Home Labor Law Nicholas Kristof’s Sweatshop Boner

Nicholas Kristof’s Sweatshop Boner

(Image by Scott Long, courtesy of Scott Long)
(Image by Scott Long, courtesy of Scott Long)

The Cambodian garment industry’s factories often serve as the canonical example of sweatshops. Women toil away in them for long hours with low pay and awful, unsafe working conditions. There are regular mass faintings due to poor ventilation, chemicals such as insecticides and shoe glue, long hours, and lack of access to health care.

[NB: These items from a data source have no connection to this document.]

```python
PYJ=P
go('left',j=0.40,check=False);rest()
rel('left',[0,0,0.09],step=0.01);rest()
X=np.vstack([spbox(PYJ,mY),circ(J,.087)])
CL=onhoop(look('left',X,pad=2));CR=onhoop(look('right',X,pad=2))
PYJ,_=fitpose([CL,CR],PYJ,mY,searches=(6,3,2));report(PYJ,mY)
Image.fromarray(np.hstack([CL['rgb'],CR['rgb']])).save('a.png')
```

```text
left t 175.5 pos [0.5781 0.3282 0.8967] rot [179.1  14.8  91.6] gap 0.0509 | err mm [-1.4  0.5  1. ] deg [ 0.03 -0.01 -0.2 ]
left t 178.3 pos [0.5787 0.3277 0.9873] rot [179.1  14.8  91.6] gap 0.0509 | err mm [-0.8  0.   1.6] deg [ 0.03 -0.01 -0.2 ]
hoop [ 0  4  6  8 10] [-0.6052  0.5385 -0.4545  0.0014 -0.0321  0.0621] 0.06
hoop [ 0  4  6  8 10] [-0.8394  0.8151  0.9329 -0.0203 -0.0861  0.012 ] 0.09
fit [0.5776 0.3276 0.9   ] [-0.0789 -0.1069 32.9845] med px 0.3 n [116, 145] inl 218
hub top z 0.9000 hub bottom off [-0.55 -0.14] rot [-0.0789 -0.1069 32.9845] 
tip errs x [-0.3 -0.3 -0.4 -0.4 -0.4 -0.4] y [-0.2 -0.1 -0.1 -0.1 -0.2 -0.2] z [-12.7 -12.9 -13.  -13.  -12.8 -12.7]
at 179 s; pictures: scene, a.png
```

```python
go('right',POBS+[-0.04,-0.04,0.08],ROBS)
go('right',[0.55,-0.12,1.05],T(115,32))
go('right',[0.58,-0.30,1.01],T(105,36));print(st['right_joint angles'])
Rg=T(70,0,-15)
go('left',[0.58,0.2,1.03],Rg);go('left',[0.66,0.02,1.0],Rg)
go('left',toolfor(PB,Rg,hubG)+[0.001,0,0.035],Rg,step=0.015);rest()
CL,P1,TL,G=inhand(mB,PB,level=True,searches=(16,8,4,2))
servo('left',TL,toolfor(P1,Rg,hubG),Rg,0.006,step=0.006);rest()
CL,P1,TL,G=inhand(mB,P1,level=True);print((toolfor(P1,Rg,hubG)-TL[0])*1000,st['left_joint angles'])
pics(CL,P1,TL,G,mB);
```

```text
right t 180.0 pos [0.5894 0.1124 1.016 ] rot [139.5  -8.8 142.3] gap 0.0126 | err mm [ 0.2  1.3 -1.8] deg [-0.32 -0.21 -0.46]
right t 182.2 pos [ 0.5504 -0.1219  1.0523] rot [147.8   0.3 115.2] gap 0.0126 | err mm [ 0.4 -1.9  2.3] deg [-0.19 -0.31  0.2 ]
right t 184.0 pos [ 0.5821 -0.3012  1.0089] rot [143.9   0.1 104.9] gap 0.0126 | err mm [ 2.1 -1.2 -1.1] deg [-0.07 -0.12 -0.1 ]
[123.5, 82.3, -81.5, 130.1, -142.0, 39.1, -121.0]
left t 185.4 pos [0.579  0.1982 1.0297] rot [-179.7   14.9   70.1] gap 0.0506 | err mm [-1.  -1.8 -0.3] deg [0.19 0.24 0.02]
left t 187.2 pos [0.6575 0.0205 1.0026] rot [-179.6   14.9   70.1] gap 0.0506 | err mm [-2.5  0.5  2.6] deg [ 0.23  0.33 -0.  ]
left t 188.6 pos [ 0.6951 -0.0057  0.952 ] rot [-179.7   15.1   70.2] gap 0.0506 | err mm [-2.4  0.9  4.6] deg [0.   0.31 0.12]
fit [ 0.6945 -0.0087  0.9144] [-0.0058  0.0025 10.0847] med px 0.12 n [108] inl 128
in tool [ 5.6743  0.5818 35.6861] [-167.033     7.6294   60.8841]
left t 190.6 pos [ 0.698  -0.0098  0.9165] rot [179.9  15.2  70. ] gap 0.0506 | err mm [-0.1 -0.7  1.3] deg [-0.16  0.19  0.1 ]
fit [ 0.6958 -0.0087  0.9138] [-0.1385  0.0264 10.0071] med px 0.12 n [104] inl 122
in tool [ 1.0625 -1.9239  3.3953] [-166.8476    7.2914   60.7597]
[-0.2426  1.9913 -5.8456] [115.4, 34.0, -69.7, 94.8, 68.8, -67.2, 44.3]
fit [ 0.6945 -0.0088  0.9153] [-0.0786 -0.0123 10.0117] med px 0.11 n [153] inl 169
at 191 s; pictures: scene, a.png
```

There are about 650,000 Cambodian garment workers, and 90% of them are women. The current Cambodian minimum wage is US$80 per month, though the lower end of a living wage in Cambodia is twice that, at US$160. Many Cambodian garment workers have organized themselves and are working to institute change through collective bargaining and by pressuring companies looking to improve their brands’ image. Local unions have even secured support from a number of international corporations, and these corporations and unions (as part of IndustriALL Global Union) were able to meet peaceably with government officials on May 26th. At issue were a new trade union law, mechanisms for setting wages, a demand for a US$160 per month minimum wage, and the fates of 23 garment workers who were arrested in January for protesting working conditions and pay. Unfortunately, a strike that was planned for the previous month failed. Still, protests continued.

The 23 workers were arrested as part of a violent government crackdown on January 3rd that left at least four dead and 80 wounded. There were similar protests and crackdowns the previous November, when police shot and killed one protester and wounded nine. There was another protest the previous September over mass dismissals of workers on strike and intimidation measures including the presence of military police during inspections.

New York Times columnist Nicholas Kristof, however, practically idolizes Cambodian sweatshops. Kristof has recently come under fire for disseminating false stories about sex trafficking that were fed to him by the Somaly Mam Foundation and Mam’s “rehabilitation center” AFESIP in his columns, in the forward to her memoir, and in his 2012 “documentary” Half the Sky. Information about Mam’s fraud, however, had been published in the Cambodia Daily since 2010, and it is highly unlikely that Kristof was unaware of this fact. Her fraud and its horrific consequences for local sex workers were hardly a secret among sex worker rights activists in the Asia Pacific Network of Sex Work Projects.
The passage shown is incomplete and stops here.